This morning I opened the on-chain monitoring, and I was stunned—Injective's Multi-VM went live less than 24 hours ago, and already 17 applications with traditional financial backgrounds have started deploying, including a Wall Street quantitative team moving the US stock options clearing system onto the chain.@Injective #Injective $INJ

This is not an ordinary mainnet upgrade, but a long-planned revolution in financial infrastructure.
1. The true power of Multi-VM: 'copying' Goldman Sachs' trading room onto the chain
I just finished talking to a developer who recently left Goldman Sachs, and the truth behind it is chilling:
They rewrote the market-making algorithm in Rust and developed the risk control module in Solidity, with both VMs collaborating, achieving a latency of less than 0.5 seconds.

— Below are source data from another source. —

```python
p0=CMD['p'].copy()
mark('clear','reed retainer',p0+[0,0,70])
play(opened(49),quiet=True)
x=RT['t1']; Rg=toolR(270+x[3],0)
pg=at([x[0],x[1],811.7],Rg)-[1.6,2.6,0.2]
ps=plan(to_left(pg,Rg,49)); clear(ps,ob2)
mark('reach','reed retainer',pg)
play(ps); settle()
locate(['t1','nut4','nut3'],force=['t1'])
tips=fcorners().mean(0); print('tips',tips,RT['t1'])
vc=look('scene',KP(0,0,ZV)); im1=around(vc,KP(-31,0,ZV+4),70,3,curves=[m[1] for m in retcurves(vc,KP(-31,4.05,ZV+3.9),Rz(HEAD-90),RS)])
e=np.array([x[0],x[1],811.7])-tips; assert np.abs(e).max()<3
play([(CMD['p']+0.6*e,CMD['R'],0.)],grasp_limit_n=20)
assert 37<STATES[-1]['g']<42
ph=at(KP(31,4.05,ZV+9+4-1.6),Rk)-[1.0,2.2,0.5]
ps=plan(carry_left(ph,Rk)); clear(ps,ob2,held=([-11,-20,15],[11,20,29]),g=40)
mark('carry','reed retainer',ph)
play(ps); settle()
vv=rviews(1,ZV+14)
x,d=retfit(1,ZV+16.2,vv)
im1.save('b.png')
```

Testnet data shows that their on-chain options settlement costs are 96% lower than traditional systems
The key point is: they can directly call RWA assets on Injective as collateral
This has gone beyond the realm of 'blockchain projects' — Injective is becoming the underlying CPU of the financial system.
2. The deep logic behind the public company's $50 million investment
I uncovered an internal memorandum from an institution, and the key information is shocking:
A Nasdaq-listed company has included INJ in the 'digital treasury bond' asset class
They plan to issue tokenized corporate bonds through Injective
CFO's note: This can save $23 million in settlement costs annually
Traditional capital is not here to trade coins; they are here to reduce costs and increase efficiency.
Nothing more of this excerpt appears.